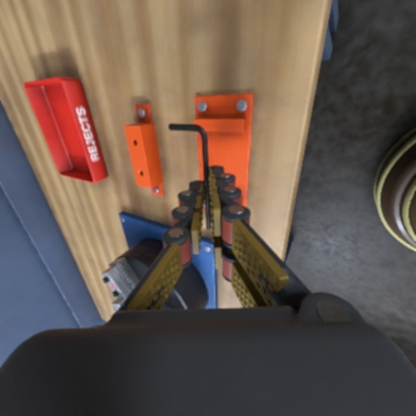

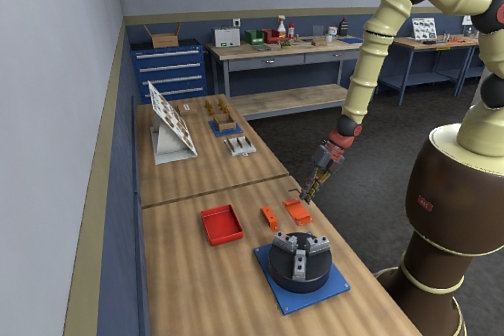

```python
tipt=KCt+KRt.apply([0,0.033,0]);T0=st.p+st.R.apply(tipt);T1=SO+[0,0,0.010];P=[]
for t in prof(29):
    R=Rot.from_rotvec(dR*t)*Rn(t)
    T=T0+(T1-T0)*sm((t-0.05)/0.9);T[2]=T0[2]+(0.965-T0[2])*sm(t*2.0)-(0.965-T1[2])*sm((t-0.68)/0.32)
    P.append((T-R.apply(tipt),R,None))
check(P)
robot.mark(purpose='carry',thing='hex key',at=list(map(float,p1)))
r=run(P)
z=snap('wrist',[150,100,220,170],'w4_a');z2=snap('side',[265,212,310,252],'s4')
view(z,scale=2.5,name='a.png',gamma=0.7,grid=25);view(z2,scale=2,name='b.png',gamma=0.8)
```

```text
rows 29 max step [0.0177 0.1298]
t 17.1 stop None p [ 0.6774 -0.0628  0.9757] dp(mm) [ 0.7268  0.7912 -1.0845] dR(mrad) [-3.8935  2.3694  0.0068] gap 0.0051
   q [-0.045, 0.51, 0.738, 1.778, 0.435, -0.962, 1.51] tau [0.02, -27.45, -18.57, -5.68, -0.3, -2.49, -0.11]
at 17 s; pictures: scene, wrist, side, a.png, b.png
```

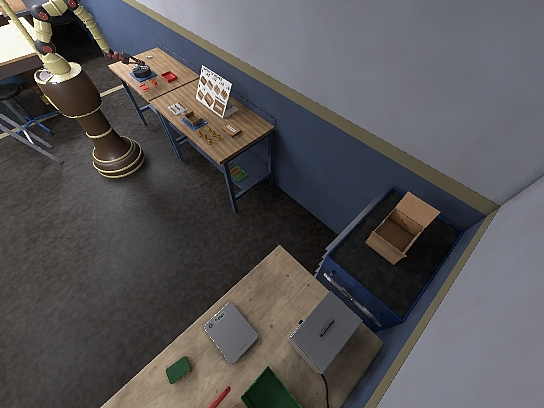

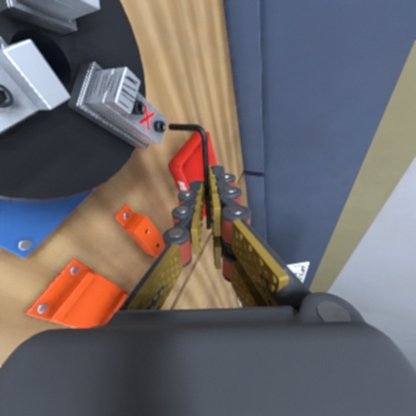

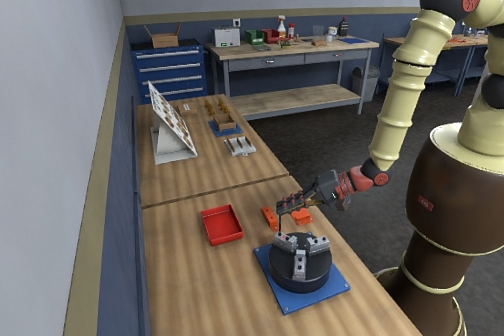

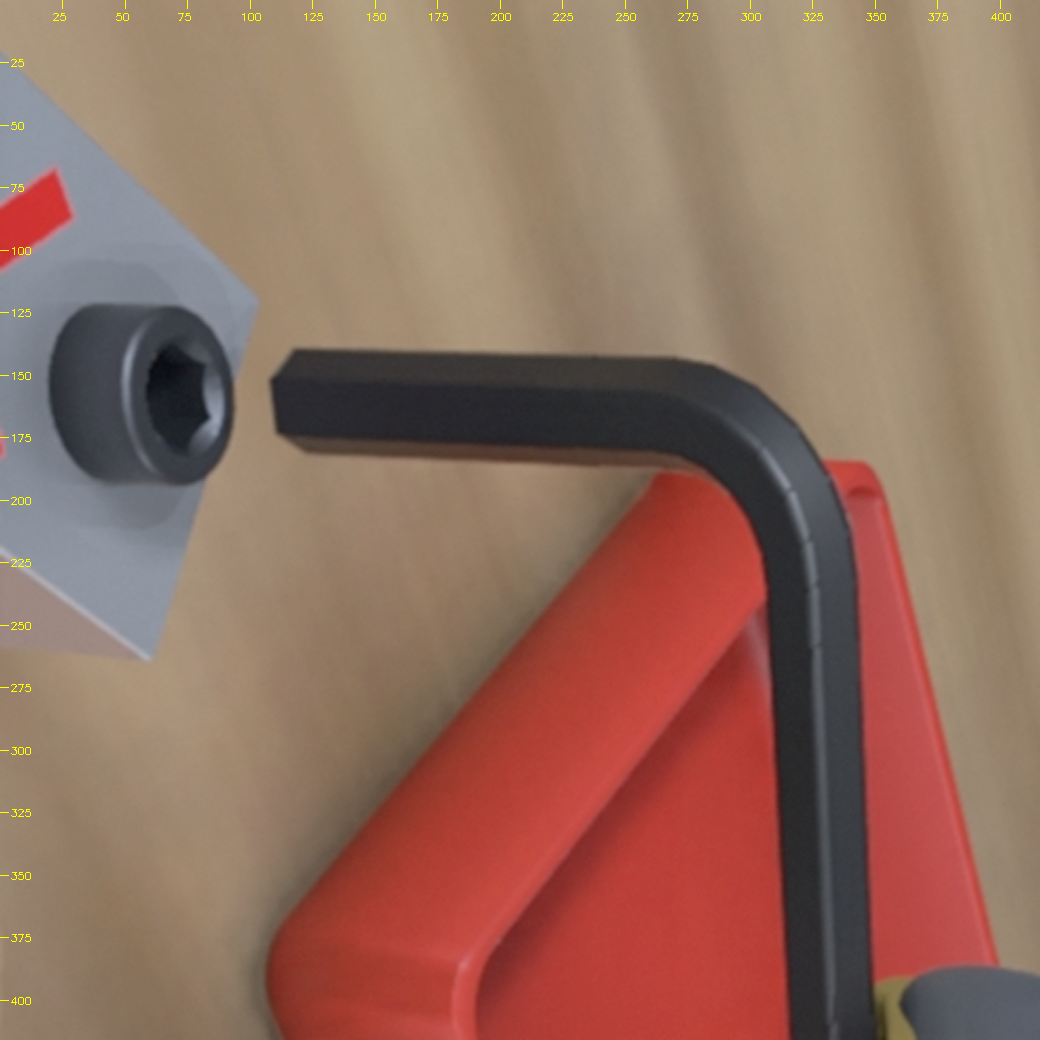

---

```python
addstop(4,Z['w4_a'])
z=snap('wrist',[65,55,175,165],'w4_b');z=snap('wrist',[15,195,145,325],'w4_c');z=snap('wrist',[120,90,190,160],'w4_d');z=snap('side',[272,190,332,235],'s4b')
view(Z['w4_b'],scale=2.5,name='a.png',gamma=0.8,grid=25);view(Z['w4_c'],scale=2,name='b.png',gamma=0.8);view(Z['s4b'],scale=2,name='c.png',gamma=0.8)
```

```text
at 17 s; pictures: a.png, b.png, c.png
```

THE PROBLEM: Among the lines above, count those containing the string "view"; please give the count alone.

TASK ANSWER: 2